Collaborative Filtering
This approach suggests products based on shared preferences among users with similar behavior patterns. It introduces products to customers they might not have discovered independently.
How it works? Algorithms evaluate similarities in customer activity — such as purchase history and browsing patterns — providing recommendations like “people who bought this also purchased” or “you may also like”.
Real-Time Personalization
This approach adapts to the experiences as the customer interacts with the website or the app. This helps keep the experience relevant, catering to the shifting preferences during the same session.
How it works? AI-driven tools help monitor live customer behavior and interaction with the website and refine the displayed content according to it. For example, if a customer switches from browsing for casual shoes to formal shows, the site immediately updates the recommendation, often leading to a purchase.
Predictive Personalization
As the name suggests, it predicts what customers might need or prefer based on their historical and behavioral data. This proactive approach enhances convenience, often leading to a quick purchase.
How it works? This approach identifies trends and patterns, offering suggestions often through emails or social media sites before the customer explicitly browses for them. For example, a website suggests a subscription box for skincare products after multiple beauty-related purchases.
Putting Psychographic Profiling to Work: Tools and Applications
For e-commerce brands to fully leverage psychographic profiling, the right tools and applications are essential:
- AI-Driven Recommendation Engines: Tools like Dynamic Yield or Salesforce Einstein use psychographic data to generate precise, customer-centric recommendations.

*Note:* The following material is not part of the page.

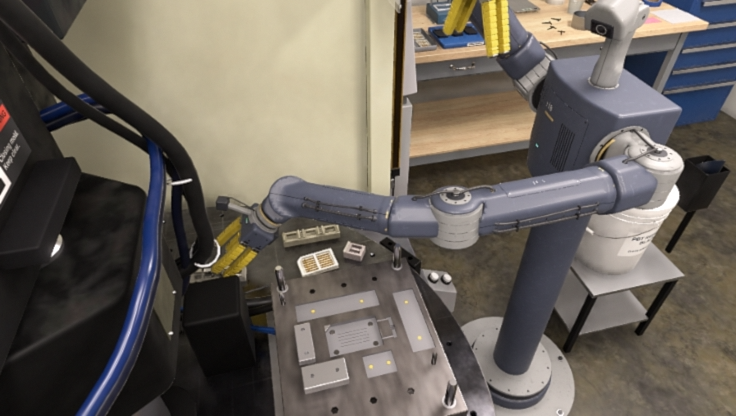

- Customer Feedback Tools: Platforms like Qualtrics and SurveyMonkey gather insights about preferences, attitudes, and motivations.
- Data Analytics Platforms: Google Analytics and Segment provide deeper insights into customer behavior, integrating psychographic data into actionable metrics.
- CRM Integration: Syncing psychographic profiles with CRM systems like HubSpot or Zoho enables brands to create personalized customer journeys at scale.
Netflix is the biggest example of a company leveraging psychographic and behavioral data for personalization. The platform uses sophisticated algorithms to analyze viewing habits, preferences, and interactions.
So, Are Demographics Really Dead?
Demographic-based personas aren’t dead, they’re just primitive.
If you are completely new to the market, collecting the basic data should be your first step in personalization. However, to get deep into the whys of the customer, you must understand their motivation and intent to get truly personal. But make sure to avoid the creepiness factor.
Businesses must remember one thing: it is not about who the customer is — it’s about understanding who they aspire to be.